768 Individuals, 90 Organizations Highlight Challenges, Risks for Federal Economic Statistics to Congress, Administration

Alexandria, VA (February 18, 2025) –The United States faces an infrastructure crisis nearly as grave as our decaying roads and bridges. Our declining capability to produce social and economic statistics will directly undermine economic growth and the goal of widely shared prosperity. That is why 768 individuals and 90 organizations signed a letter to Congress and the administration warning of potentially serious consequences for continued underfunding of and inattention to the federal agencies responsible for producing the nation’s critical economic statistics—the Bureau of Economic Analysis (BEA), the Bureau of Labor Statistics (BLS), and the U.S. Census Bureau.

“Our nation’s economic statistics are the foundation, the key infrastructure, of critical, private and public decisions from government budgets and monetary policy to investments in factories and worker training—decisions that ripple through markets, shape economic growth and impact jobs nationwide,” stated William Beach, BLS commissioner from 2019 to 2023 and an organizer of this letter. “Ensuring these statistics are as comprehensive and accurate as possible is essential for a thriving economy, which is a goal that surely any Congress and administration would support.”

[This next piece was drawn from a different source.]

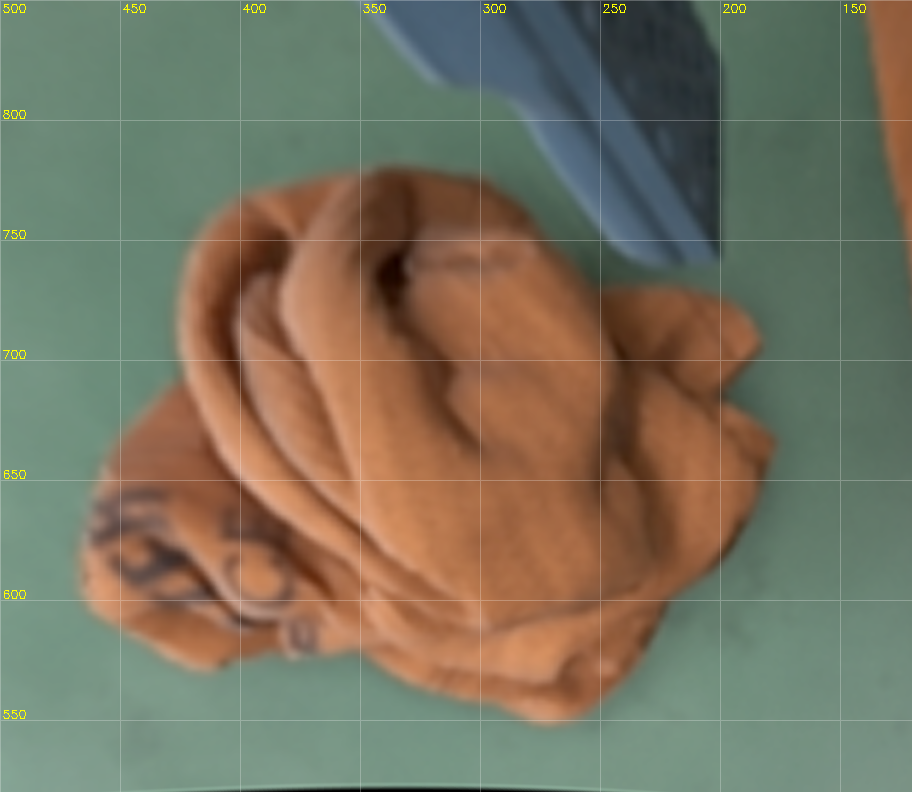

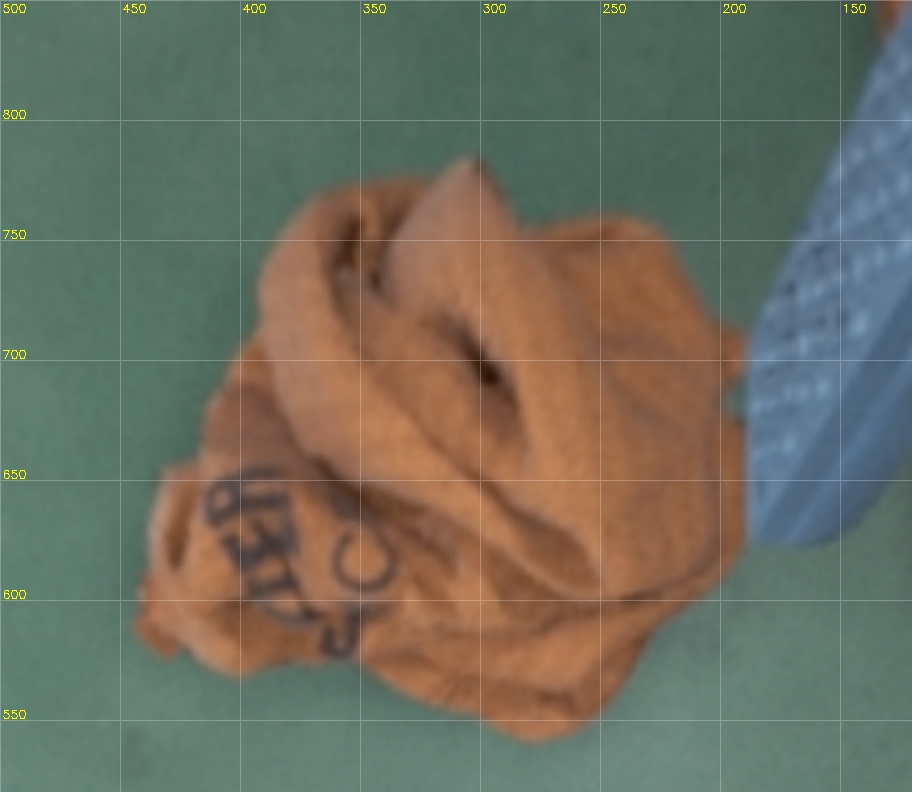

“Federal economic statistics power the macroeconomic dashboards of U.S. businesses, equipping decision-makers with critical insights to navigate market trends, anticipate consumer behavior and develop effective strategies,” said Tom Beers, executive director of the National Association for Business Economics, whose members include chief economists for many of the nation’s largest companies. “From demand forecasting to workforce management, businesses rely on accurate, timely federal data to stay competitive.”

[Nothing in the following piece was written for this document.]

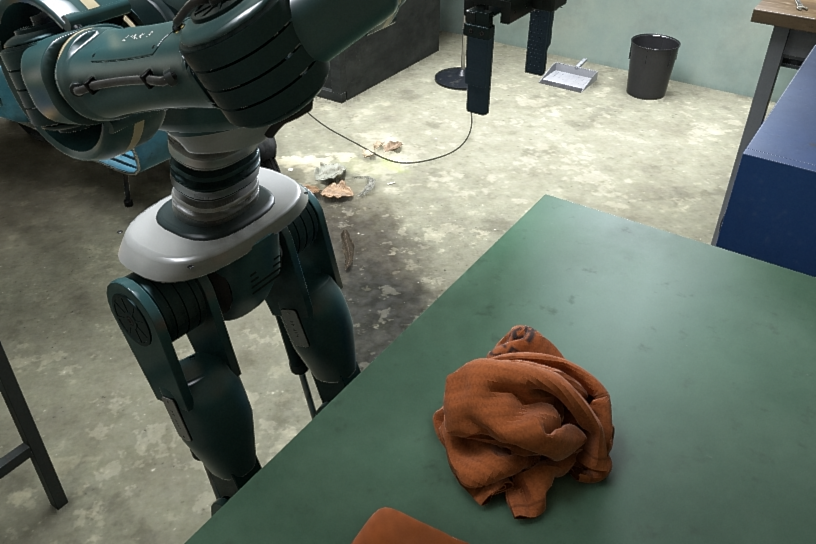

“Federal economic statistics from agencies like the BEA, BLS, and Census are critical for businesses navigating an ever-changing marketplace,” added Jack Kleinhenz, chief economist of the National Retail Federation, and past president of the National Association for Business Economics.” These data sources provide essential insights into consumer spending, employment trends, inflation, and economic growth—helping retailers efficiently stock shelves, set prices, and staff the sales floor as consumer demand fluctuates.” 

The signatories highlight that decades of declining purchasing power, increasing costs of data acquisition and budgetary constraints have forced these agencies to defer upgrades and make cuts. In 2024, for example, the BEA discontinued three statistical products and 24 tables and indefinitely delayed another product due to financial pressures. Similarly, the BLS recently announced it would have to reduce the sample size for the Current Population Survey—the key source of U.S. unemployment statistics—by 8% due to funding shortfalls, a move that would significantly weaken the accuracy of employment data. Since the writing of the letter, BLS announced it was discontinuing Consumer Price Index publications for all metropolitan areas, census divisions and regional size classes for electricity, natural gas, energy services, fuels and utilities and household energy.

The letter warns that, without intervention, the quality and availability of data will likely decline, undermining major economic and policy decisions. The letter also points to the risks of following international examples of statistical decline. The United Kingdom has faced serious challenges with its employment statistics due to plummeting survey response rates, highlighting the consequences of failing to modernize data-collection efforts.

“Only Congress and the administration can reverse this downward spiral and protect our national statistical infrastructure,” said Erica Groshen, BLS commissioner from 2013 to 2017 and co-chair of Friends of BLS with Beach. “After decades of neglect, these agencies sorely need resources to modernize their surveys, transition to new data sources and collection methods and ensure that economic statistics remain a reliable guide for policymakers, businesses and the public. Otherwise, we face a future of lousy decisions made on the basis of lousy data.”

Michael Strain, director of the economic policy studies at the American Enterprise Institute and a letter-signer, added, “The return on investment in the federal statistical system is enormous, as is the cost of neglecting our statistical agencies.”